The mean population center of Illinois is relatively close to Chicago:
[B]ased on new data from the U.S. Census, the true center point of Illinois’ population is about 70 miles southwest of Chicago’s bustling Magnificent Mile.
Situated in a corn field east of the intersection of U.S. Route 47 and Illinois Route 113 in Grundy County is the point referred to by the census as the Mean Center of Population for Illinois…
The center point can tell a lot about a state.
It can help explain why Illinois has a state government controlled largely by Chicago politicians.
It can help explain how money gets distributed around the state. It can help explain why some issues — say, gun control — can pit rural interests against urban interests.
“Somewhere close to half the population of the state is within 40 miles of the Loop,” Illinois State University geography professor Mike Sublett said.
This is not too surprising: by far, Chicago is the largest city in the state and the population of the Chicago metropolitan region (2009 estimate of the Illinois portion only – not counting Wisconsin and Indiana populations) is just under 8 million while Illinois’ total population is just over 12.8 million (2010 figures).
But the value of such a measure seems to be not exactly where this mean is located but rather how this population mean has shifted over time.
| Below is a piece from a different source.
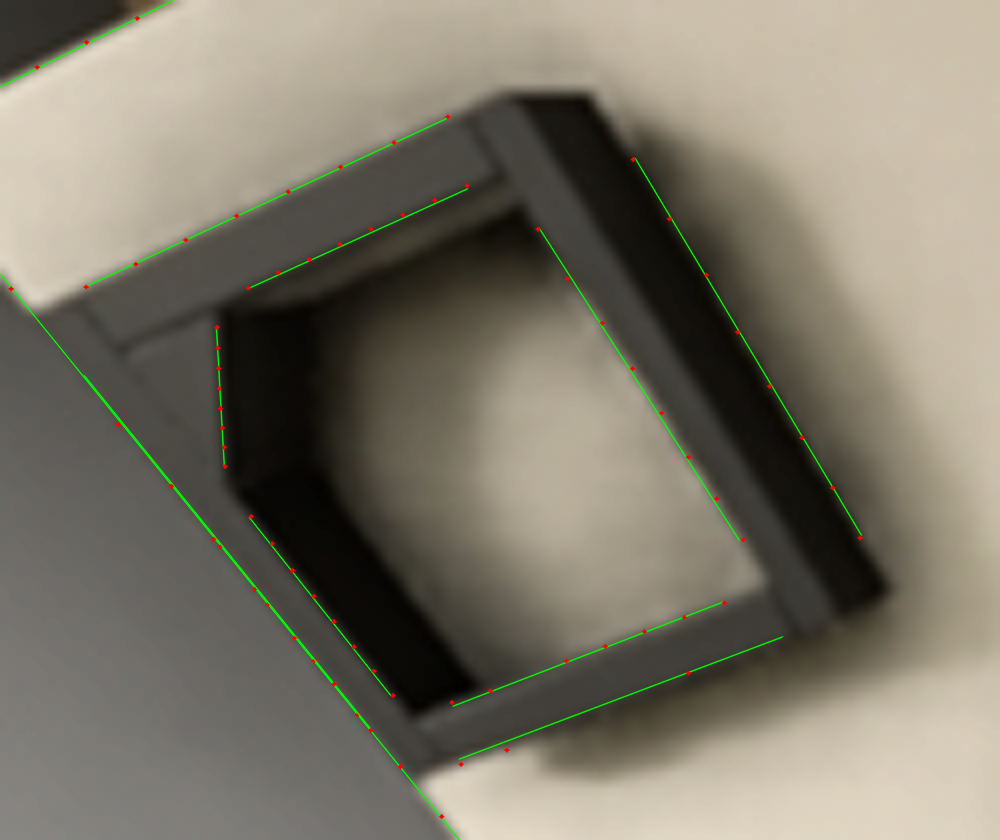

The article goes on to note how the population mean wasn’t always so close to Chicago:
In the 1840s, the center point was located east of Springfield, relatively close to Illinois’ geographical center point in the Logan County community of Chestnut.
But, as Chicago began to grow as an urban center, the population center point began its northward trek along a line nearly mirroring what would become Interstate 55.
The 1880 center of the state’s population was on the south side of Bloomington, near U.S. Route 150 south of where State Farm Insurance Cos. has its Illinois regional office complex.
In 1910, the center moved out of McLean County for the first time in 50 years. The new center was in a farm field just a few miles southeast of Pontiac.
The only time it took a break from its northeasterly trek until recently was in 1940, when the center — then located in Livingston County — briefly moved southward…
The northern movement of the center point also has stalled in recent decades. The 2010 center point near south of Morris in Grundy County is somewhat south of the 2000 and 1990 population centers, located just a few miles away.
Sublett attributes the stall to the rapid growth of Chicago’s western suburbs and the loss of population within the state’s largest city.
“The center point has kind of stagnated. It has just been migrating around Grundy County,” Sublett said.
As I’ve written before regarding the US population mean (see here), the population mean measure seems to make the most sense when placed in a historical context so that people can get a quick look at larger population and migration trends.
I wonder how many Chicago area residents know that the bulk of the state’s early population lived in the central and southern portions of the state and it wasn’t really until the 1840s and 1850s that the population of northeastern Illinois really began to grow and tilt the balance of power in the state.
Leaders in Illinois should focus on job creation the southern and central parts of the state, which is more closely located to both the geographic center of the United States as well as the mean population of the United States rather than the Chicago area up north which by the way puts up with way more cold, snow, and treacherous driving conditions in the winter than the central and southern Illinois does.